Monday, August 22, 2011

US diplomat foresaw DAP gains but not Pakatan success

WIKILEAKS | Cablegate Ref: 06KUALALUMPUR1975

by uppercaise
US diplomat Mark D Clark correctly predicted in 2006 that Malaysian Chinese voters would desert the Barisan Nasional because of its increasingly Islamic tone and greater reliance on racial politics, and that the DAP would benefit at the general election.

But he failed to foresee the extent of damage to the MCA and the Gerakan, and he could not know that the three main opposition parties (PAS, the DAP, and Parti Keadilan Nasional) would effectively combine to deliver a significant blow to the ruling party.

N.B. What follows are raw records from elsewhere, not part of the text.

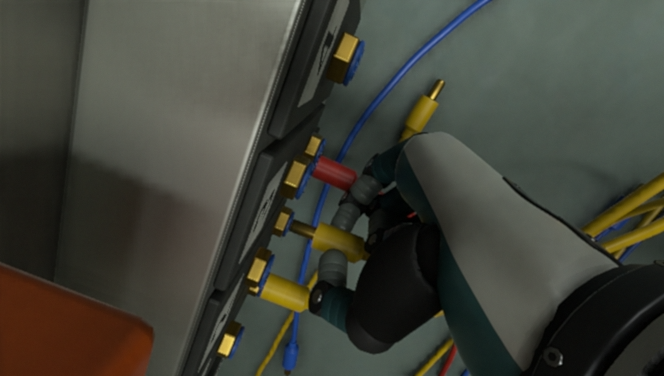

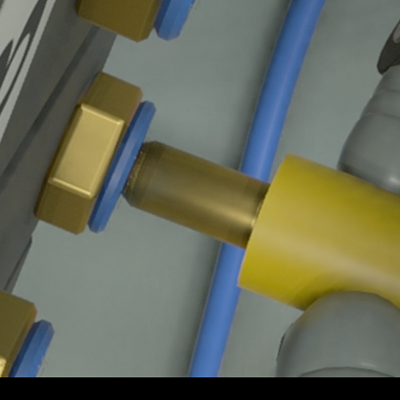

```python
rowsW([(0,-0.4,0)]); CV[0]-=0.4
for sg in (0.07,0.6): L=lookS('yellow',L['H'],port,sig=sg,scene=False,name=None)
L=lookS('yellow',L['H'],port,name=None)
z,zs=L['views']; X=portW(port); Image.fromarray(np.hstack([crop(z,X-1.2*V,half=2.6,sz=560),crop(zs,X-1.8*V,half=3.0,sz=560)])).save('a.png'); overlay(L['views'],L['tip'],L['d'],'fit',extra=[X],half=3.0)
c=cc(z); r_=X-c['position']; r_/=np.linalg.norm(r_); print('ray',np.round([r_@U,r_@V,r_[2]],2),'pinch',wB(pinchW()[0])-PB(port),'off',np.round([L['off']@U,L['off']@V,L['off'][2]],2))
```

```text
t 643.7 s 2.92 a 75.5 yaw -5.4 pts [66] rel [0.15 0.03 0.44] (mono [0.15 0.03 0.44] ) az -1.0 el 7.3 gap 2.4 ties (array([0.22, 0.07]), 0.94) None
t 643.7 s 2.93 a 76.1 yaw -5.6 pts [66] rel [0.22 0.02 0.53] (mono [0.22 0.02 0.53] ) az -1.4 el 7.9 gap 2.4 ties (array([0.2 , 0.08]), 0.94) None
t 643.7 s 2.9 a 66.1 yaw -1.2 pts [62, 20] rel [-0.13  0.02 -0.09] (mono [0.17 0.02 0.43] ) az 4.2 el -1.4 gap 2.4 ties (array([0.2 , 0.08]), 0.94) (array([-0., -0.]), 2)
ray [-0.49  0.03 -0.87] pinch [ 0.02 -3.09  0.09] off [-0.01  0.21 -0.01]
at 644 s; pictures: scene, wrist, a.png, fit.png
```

Clark’s comments were made in a secret cable to the State Department on Aug 19, 2006. He was then the political counsellor (head of the political section) at the US Embassy in Kuala Lumpur.

In the cable, published on Friday at Malaysia Today through WikiLeaks, Clark correctly predicted a general election either in the fourth quarter of 2007 or the first quarter of 2008. The elections were indeed held in the first quarter of 2008, on March 8.

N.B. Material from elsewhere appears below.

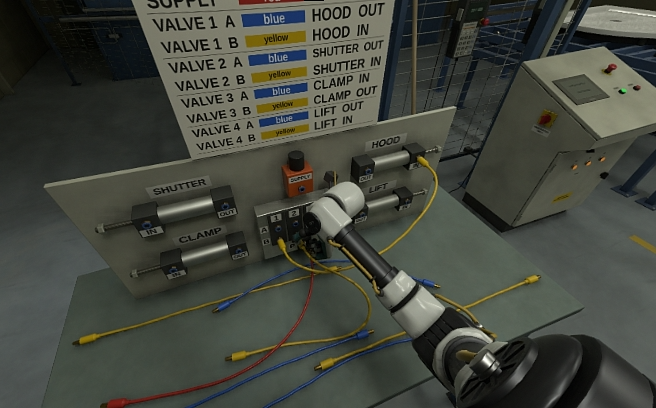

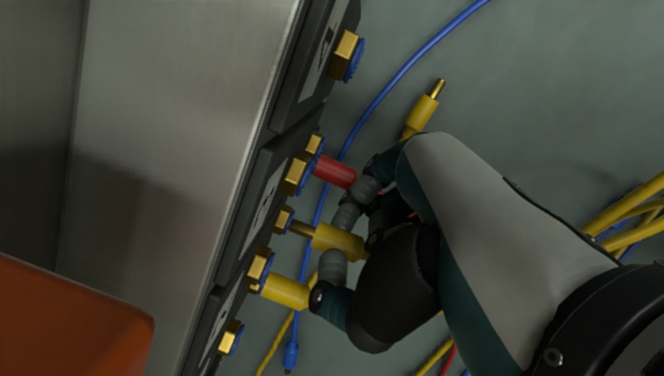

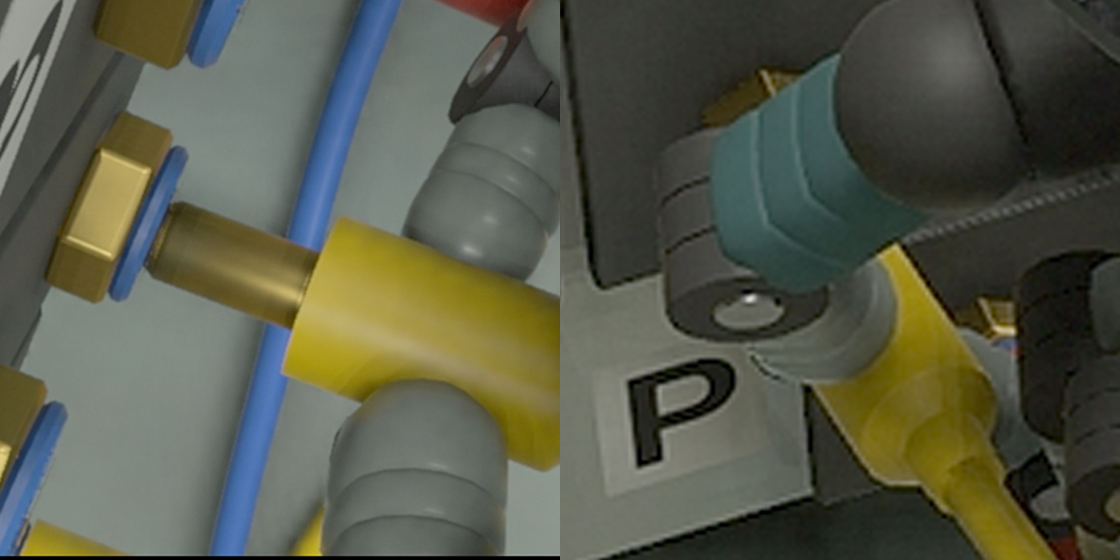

He foresaw BN’s loss of Malaysian Chinese votes because of bumiputra policies. “As Chinese sensitivities heighten regarding Malay-centric policies, discontent with the status quo grows,” he said.

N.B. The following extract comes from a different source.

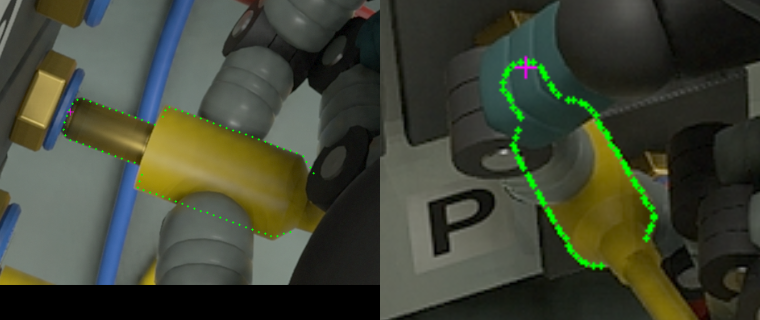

He also noted, as many Malaysian political pundits have also observed, that the Abdullah Ahmad Badawi government had allowed greater freedom of speech in the post-Mahathir era.

It had “allowed greater public airing of such discontent, albeit with limits”, although Abdullah was also “unable to shut down divisive debates in stark contrast to Mahathir’s firm control”.

Clark commented that no one was yet predicting the collapse of the Barisan Nasional and that Umno was not in danger of losing significant numbers of votes. But the BN’s Chinese component parties (the MCA and Gerakan principally) feared they would lose votes. “Growing discontent in the Chinese community has led many political pundits to forecast that many Chinese will abandon MCA and Gerakan and vote for DAP in the next election.”

But Clark, writing in 2006, did not see the opposition parties being able to provide Malaysians a real alternative.

He said “Chinese voters have poor alternatives. DAP and KeADILan are not sufficiently organised to provide a real alternative to BN, particularly given the disproportionate powers wielded by the Umno-led coalition.

The Pan-Malaysia Islamic Party (PAS), the strongest Malay-based opposition party, holds no appeal for the Chinese electorate. Without better alternatives, MCA and Gerakan will not lose their dominance of the Chinese vote.”

Two years later, after the release of Anwar Ibrahim, the rise of Hindraf and the massive outburst of public discontent at the first Bersih rally, a working alliance of PAS, DAP, and PKR had been forged.

And when the elections came around, the MCA and Gerakan were indeed supplanted by the DAP as the choice of Chinese voters, especially in Penang, where the two parties were wiped out.